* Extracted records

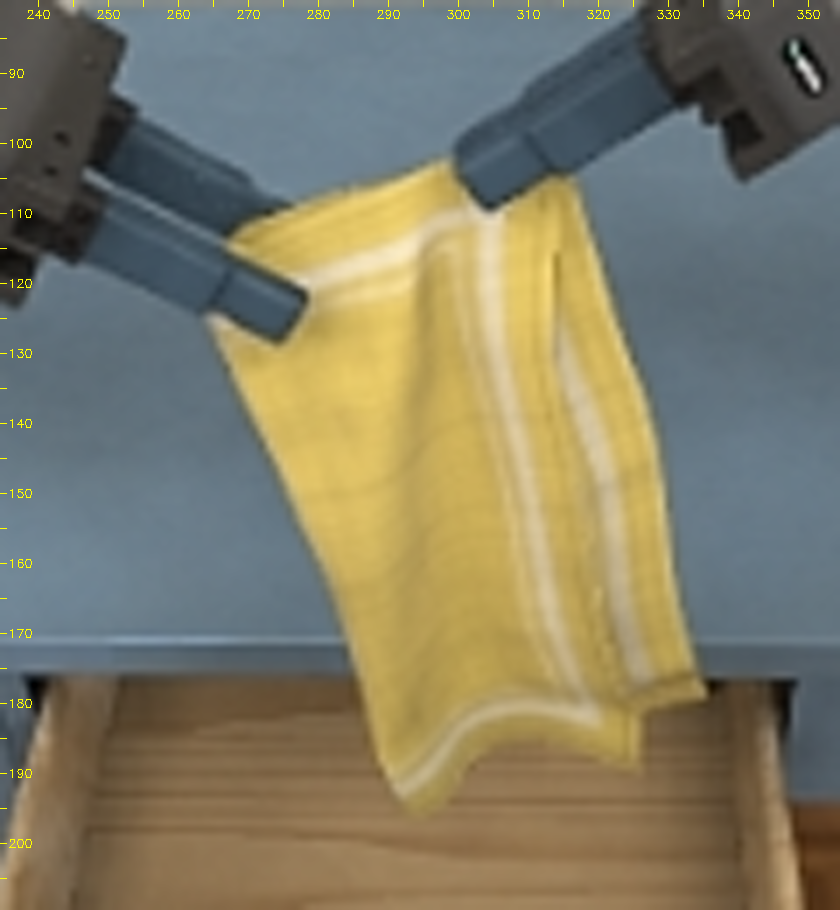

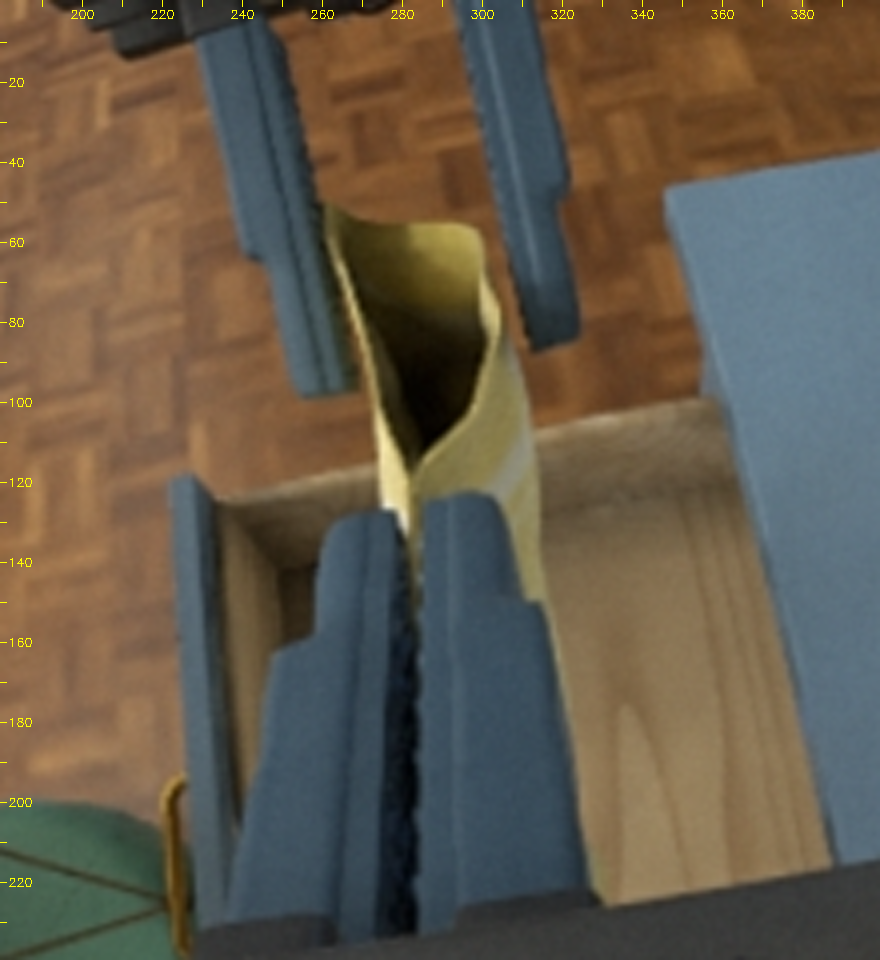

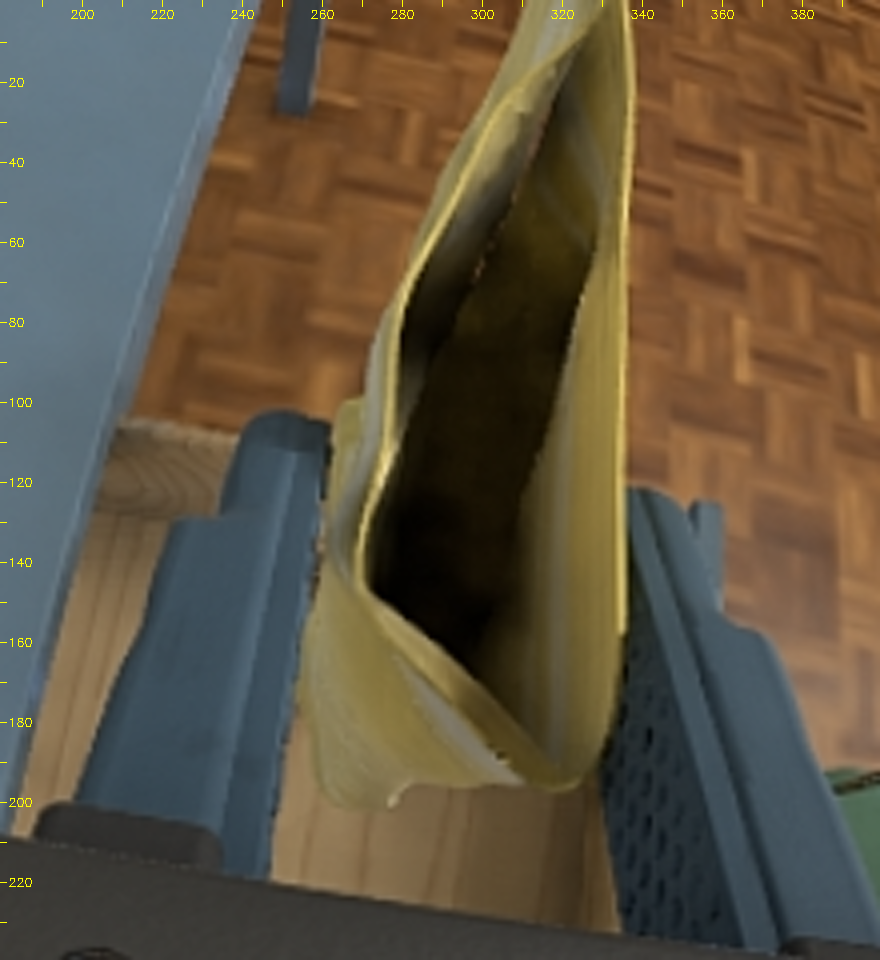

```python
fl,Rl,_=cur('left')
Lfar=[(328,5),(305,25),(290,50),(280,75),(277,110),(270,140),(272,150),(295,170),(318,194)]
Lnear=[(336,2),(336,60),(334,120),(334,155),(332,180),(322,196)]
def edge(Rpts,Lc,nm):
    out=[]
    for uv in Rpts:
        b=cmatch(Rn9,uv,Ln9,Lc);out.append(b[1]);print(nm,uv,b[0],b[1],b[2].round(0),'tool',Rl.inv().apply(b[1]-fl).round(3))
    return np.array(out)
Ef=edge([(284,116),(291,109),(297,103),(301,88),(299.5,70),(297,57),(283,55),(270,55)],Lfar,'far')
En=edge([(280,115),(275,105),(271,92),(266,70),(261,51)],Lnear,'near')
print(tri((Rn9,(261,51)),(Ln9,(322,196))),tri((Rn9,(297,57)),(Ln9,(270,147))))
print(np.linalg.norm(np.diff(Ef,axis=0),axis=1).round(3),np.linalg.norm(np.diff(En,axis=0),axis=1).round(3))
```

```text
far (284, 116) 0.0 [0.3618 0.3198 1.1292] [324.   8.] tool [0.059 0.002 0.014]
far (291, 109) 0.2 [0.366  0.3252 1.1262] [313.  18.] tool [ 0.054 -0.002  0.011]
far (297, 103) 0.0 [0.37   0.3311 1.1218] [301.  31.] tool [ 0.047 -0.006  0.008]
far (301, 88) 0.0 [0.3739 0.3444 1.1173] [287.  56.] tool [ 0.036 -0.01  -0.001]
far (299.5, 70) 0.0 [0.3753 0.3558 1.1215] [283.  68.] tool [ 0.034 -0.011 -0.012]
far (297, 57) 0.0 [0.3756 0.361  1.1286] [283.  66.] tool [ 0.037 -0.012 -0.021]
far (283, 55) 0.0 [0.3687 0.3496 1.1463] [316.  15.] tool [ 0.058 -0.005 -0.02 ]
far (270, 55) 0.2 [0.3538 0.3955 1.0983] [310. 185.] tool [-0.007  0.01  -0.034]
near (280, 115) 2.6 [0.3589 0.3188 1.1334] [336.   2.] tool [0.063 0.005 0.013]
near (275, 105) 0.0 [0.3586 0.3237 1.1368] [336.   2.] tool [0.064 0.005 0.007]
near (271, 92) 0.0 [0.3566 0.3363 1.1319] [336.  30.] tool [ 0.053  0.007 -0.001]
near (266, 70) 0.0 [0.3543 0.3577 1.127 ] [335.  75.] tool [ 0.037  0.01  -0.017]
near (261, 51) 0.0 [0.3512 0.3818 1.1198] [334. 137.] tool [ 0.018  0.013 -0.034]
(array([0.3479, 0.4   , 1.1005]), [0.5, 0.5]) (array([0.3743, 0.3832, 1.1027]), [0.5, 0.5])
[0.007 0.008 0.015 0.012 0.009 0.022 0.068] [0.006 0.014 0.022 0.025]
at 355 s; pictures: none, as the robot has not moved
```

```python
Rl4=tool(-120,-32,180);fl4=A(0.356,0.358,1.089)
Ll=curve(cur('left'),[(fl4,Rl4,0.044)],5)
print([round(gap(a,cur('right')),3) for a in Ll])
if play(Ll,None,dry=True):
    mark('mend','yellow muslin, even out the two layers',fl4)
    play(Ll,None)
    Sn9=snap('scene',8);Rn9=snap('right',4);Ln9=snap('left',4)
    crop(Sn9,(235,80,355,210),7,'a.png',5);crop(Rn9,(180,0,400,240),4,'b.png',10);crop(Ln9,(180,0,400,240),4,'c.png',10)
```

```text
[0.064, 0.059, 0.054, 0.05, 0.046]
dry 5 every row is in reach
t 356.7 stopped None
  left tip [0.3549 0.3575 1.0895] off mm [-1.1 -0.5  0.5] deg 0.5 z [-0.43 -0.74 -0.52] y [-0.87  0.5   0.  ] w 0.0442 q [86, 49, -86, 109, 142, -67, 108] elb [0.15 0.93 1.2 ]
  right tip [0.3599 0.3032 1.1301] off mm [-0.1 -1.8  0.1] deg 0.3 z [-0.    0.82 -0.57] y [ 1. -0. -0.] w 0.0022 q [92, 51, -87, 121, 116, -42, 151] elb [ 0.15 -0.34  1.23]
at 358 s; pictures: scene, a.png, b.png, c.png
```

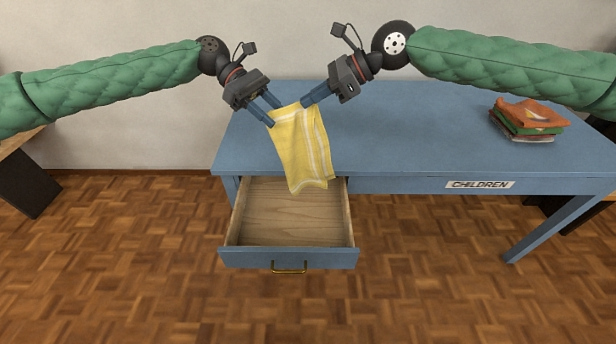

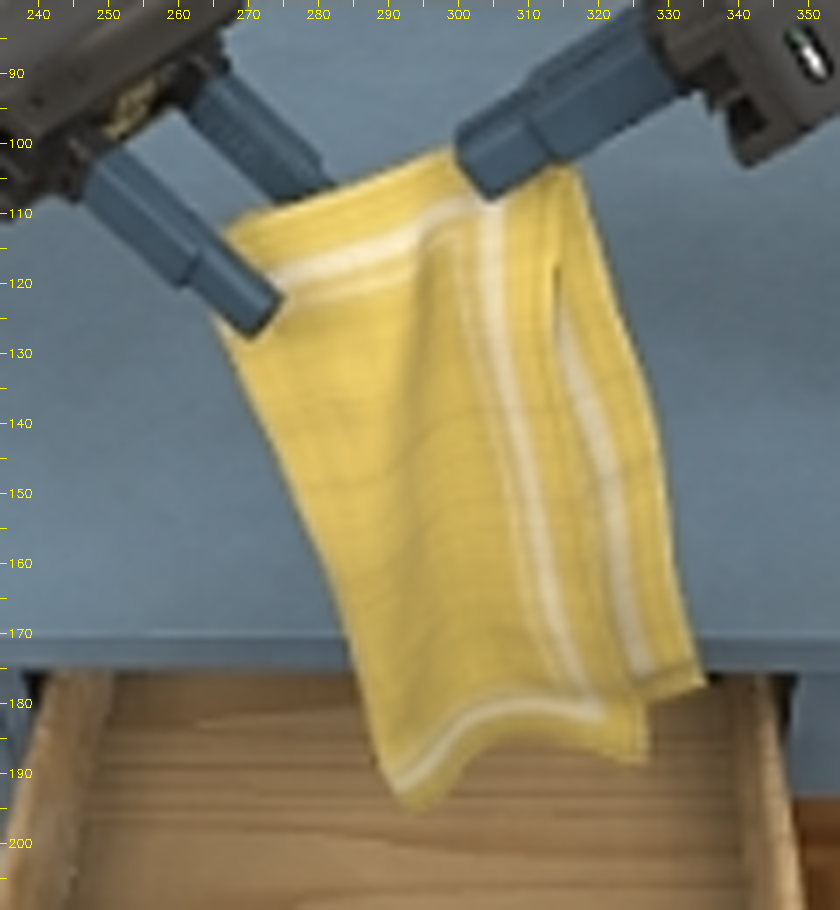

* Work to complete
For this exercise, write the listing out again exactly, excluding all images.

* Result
```python
fl,Rl,_=cur('left')
Lfar=[(328,5),(305,25),(290,50),(280,75),(277,110),(270,140),(272,150),(295,170),(318,194)]
Lnear=[(336,2),(336,60),(334,120),(334,155),(332,180),(322,196)]
def edge(Rpts,Lc,nm):
    out=[]
    for uv in Rpts:
        b=cmatch(Rn9,uv,Ln9,Lc);out.append(b[1]);print(nm,uv,b[0],b[1],b[2].round(0),'tool',Rl.inv().apply(b[1]-fl).round(3))
    return np.array(out)
Ef=edge([(284,116),(291,109),(297,103),(301,88),(299.5,70),(297,57),(283,55),(270,55)],Lfar,'far')
En=edge([(280,115),(275,105),(271,92),(266,70),(261,51)],Lnear,'near')
print(tri((Rn9,(261,51)),(Ln9,(322,196))),tri((Rn9,(297,57)),(Ln9,(270,147))))
print(np.linalg.norm(np.diff(Ef,axis=0),axis=1).round(3),np.linalg.norm(np.diff(En,axis=0),axis=1).round(3))
```

```text
far (284, 116) 0.0 [0.3618 0.3198 1.1292] [324.   8.] tool [0.059 0.002 0.014]
far (291, 109) 0.2 [0.366  0.3252 1.1262] [313.  18.] tool [ 0.054 -0.002  0.011]
far (297, 103) 0.0 [0.37   0.3311 1.1218] [301.  31.] tool [ 0.047 -0.006  0.008]
far (301, 88) 0.0 [0.3739 0.3444 1.1173] [287.  56.] tool [ 0.036 -0.01  -0.001]
far (299.5, 70) 0.0 [0.3753 0.3558 1.1215] [283.  68.] tool [ 0.034 -0.011 -0.012]
far (297, 57) 0.0 [0.3756 0.361  1.1286] [283.  66.] tool [ 0.037 -0.012 -0.021]
far (283, 55) 0.0 [0.3687 0.3496 1.1463] [316.  15.] tool [ 0.058 -0.005 -0.02 ]
far (270, 55) 0.2 [0.3538 0.3955 1.0983] [310. 185.] tool [-0.007  0.01  -0.034]
near (280, 115) 2.6 [0.3589 0.3188 1.1334] [336.   2.] tool [0.063 0.005 0.013]
near (275, 105) 0.0 [0.3586 0.3237 1.1368] [336.   2.] tool [0.064 0.005 0.007]
near (271, 92) 0.0 [0.3566 0.3363 1.1319] [336.  30.] tool [ 0.053  0.007 -0.001]
near (266, 70) 0.0 [0.3543 0.3577 1.127 ] [335.  75.] tool [ 0.037  0.01  -0.017]
near (261, 51) 0.0 [0.3512 0.3818 1.1198] [334. 137.] tool [ 0.018  0.013 -0.034]
(array([0.3479, 0.4   , 1.1005]), [0.5, 0.5]) (array([0.3743, 0.3832, 1.1027]), [0.5, 0.5])
[0.007 0.008 0.015 0.012 0.009 0.022 0.068] [0.006 0.014 0.022 0.025]
at 355 s; pictures: none, as the robot has not moved
```

```python
Rl4=tool(-120,-32,180);fl4=A(0.356,0.358,1.089)
Ll=curve(cur('left'),[(fl4,Rl4,0.044)],5)
print([round(gap(a,cur('right')),3) for a in Ll])
if play(Ll,None,dry=True):
    mark('mend','yellow muslin, even out the two layers',fl4)
    play(Ll,None)
    Sn9=snap('scene',8);Rn9=snap('right',4);Ln9=snap('left',4)
    crop(Sn9,(235,80,355,210),7,'a.png',5);crop(Rn9,(180,0,400,240),4,'b.png',10);crop(Ln9,(180,0,400,240),4,'c.png',10)
```

```text
[0.064, 0.059, 0.054, 0.05, 0.046]
dry 5 every row is in reach
t 356.7 stopped None
  left tip [0.3549 0.3575 1.0895] off mm [-1.1 -0.5  0.5] deg 0.5 z [-0.43 -0.74 -0.52] y [-0.87  0.5   0.  ] w 0.0442 q [86, 49, -86, 109, 142, -67, 108] elb [0.15 0.93 1.2 ]
  right tip [0.3599 0.3032 1.1301] off mm [-0.1 -1.8  0.1] deg 0.3 z [-0.    0.82 -0.57] y [ 1. -0. -0.] w 0.0022 q [92, 51, -87, 121, 116, -42, 151] elb [ 0.15 -0.34  1.23]
at 358 s; pictures: scene, a.png, b.png, c.png
```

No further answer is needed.